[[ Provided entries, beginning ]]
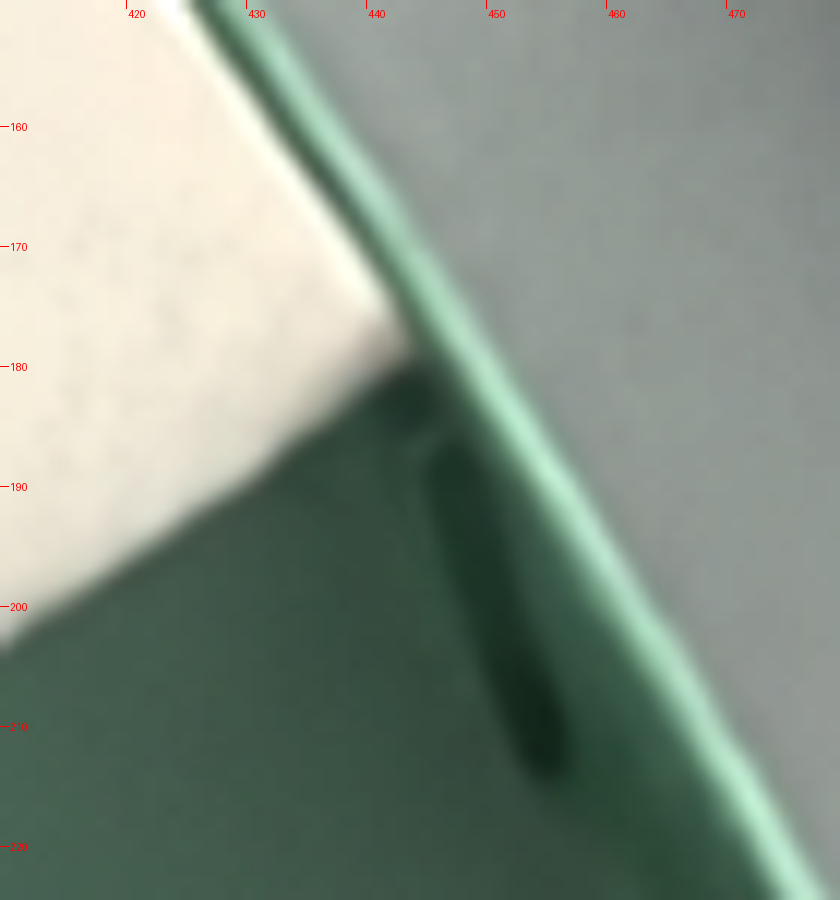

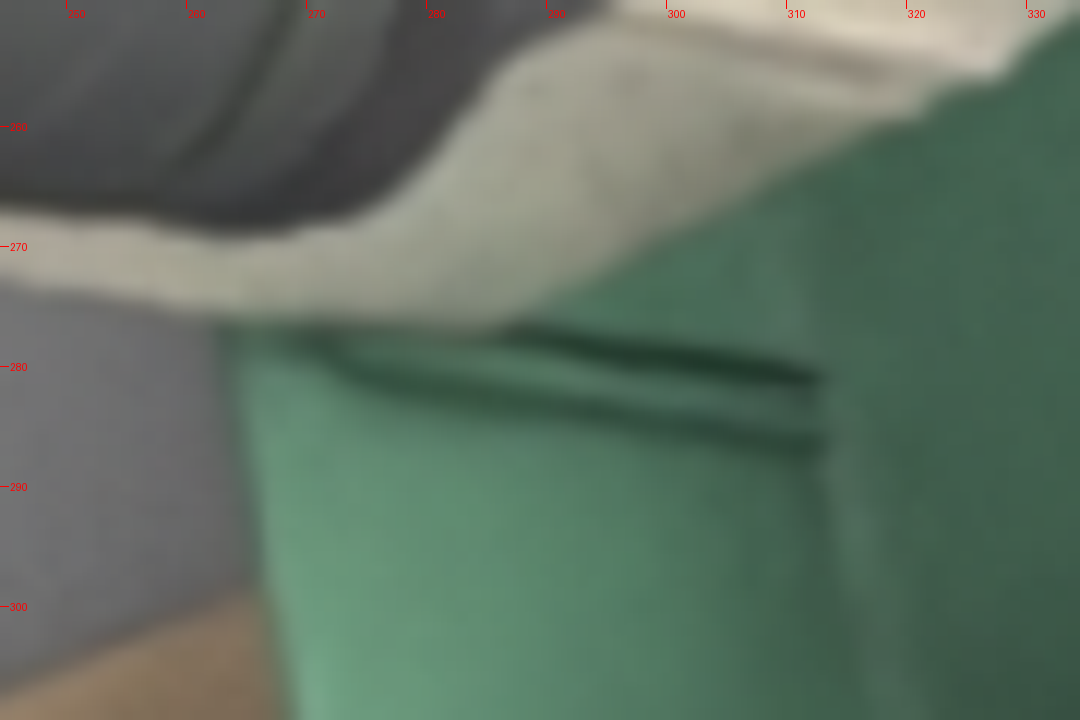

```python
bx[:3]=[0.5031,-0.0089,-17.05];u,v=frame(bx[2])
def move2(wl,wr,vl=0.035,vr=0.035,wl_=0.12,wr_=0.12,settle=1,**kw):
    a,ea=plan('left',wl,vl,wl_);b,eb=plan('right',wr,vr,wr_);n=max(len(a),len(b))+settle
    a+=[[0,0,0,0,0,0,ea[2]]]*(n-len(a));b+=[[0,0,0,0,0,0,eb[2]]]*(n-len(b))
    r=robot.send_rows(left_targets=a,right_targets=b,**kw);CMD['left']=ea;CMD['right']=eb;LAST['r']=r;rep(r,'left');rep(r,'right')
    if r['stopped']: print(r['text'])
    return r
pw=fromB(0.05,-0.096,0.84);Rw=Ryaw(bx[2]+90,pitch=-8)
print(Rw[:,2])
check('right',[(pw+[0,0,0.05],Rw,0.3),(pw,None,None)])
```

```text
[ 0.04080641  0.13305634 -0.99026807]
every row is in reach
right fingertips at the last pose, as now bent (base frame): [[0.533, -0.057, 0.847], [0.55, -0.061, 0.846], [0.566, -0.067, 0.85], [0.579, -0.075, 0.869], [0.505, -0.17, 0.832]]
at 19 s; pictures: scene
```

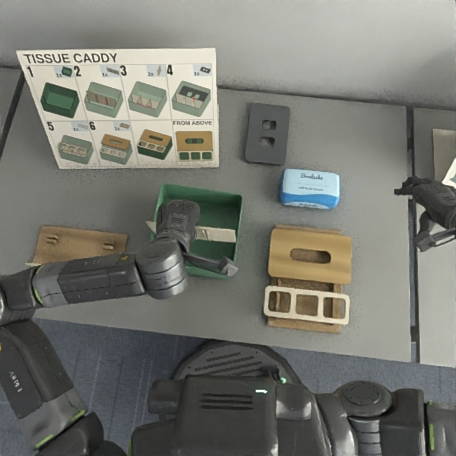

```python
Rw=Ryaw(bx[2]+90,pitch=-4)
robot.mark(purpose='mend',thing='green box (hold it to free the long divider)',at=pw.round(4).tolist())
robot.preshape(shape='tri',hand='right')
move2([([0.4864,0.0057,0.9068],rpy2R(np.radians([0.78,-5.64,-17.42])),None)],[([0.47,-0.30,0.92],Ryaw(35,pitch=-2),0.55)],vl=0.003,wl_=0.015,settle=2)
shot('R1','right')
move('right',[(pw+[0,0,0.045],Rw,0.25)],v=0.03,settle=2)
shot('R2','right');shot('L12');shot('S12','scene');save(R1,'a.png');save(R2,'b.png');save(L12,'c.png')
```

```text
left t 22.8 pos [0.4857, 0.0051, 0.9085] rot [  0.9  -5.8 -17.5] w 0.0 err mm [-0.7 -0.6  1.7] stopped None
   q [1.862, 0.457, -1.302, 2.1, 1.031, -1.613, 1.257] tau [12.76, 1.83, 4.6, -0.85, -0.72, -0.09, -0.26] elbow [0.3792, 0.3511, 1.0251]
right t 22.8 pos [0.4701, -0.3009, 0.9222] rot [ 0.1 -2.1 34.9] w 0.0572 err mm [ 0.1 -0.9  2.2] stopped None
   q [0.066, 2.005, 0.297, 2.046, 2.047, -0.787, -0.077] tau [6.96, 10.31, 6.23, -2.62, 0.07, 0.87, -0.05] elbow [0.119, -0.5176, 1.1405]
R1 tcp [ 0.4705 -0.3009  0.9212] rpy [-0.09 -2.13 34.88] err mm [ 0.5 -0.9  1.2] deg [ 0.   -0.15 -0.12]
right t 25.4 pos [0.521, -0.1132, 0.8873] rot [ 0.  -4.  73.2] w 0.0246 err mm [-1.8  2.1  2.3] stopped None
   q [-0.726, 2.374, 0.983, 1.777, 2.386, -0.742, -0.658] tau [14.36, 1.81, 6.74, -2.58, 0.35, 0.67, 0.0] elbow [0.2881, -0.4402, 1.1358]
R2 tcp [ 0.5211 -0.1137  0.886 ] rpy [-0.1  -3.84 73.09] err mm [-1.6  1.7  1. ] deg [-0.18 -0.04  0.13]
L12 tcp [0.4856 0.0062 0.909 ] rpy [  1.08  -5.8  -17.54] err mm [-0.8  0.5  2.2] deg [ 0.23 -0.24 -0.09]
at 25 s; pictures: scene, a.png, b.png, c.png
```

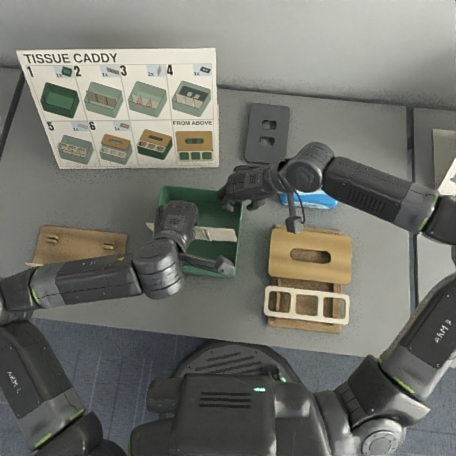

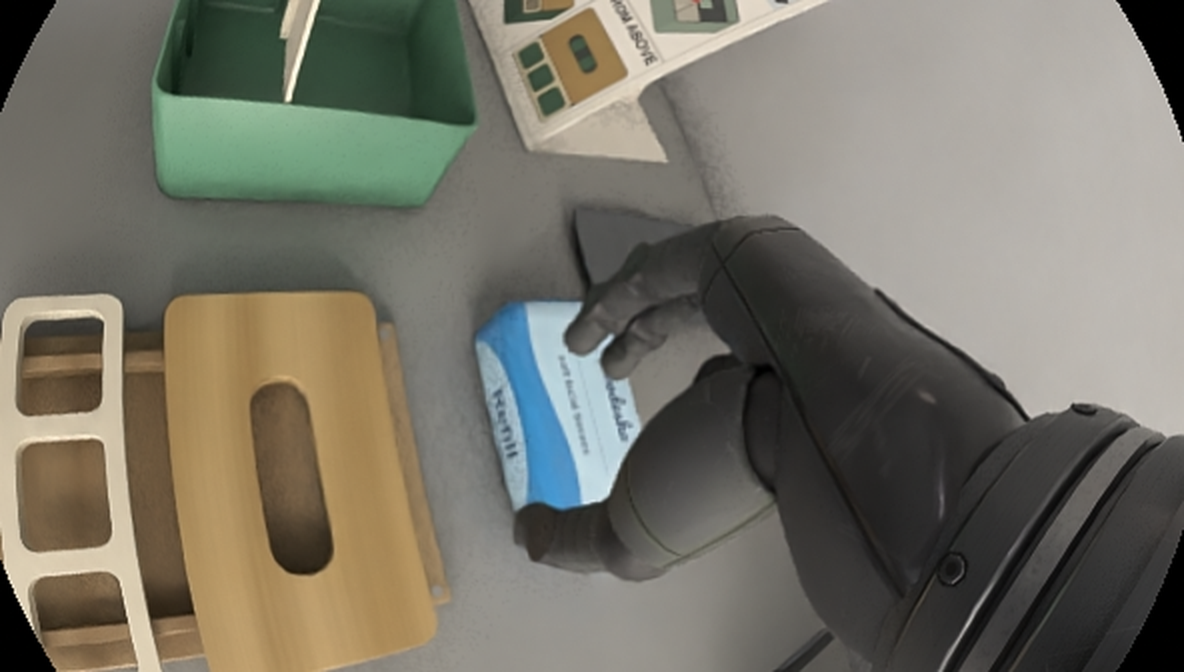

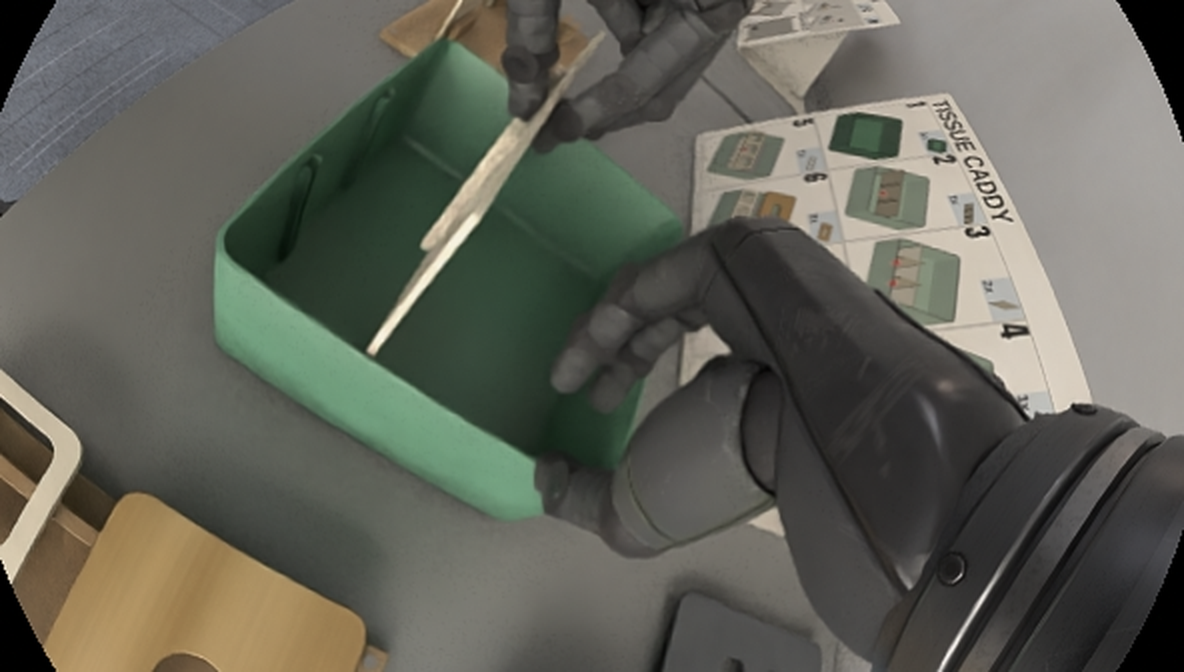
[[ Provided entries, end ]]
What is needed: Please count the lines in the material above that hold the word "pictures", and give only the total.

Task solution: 2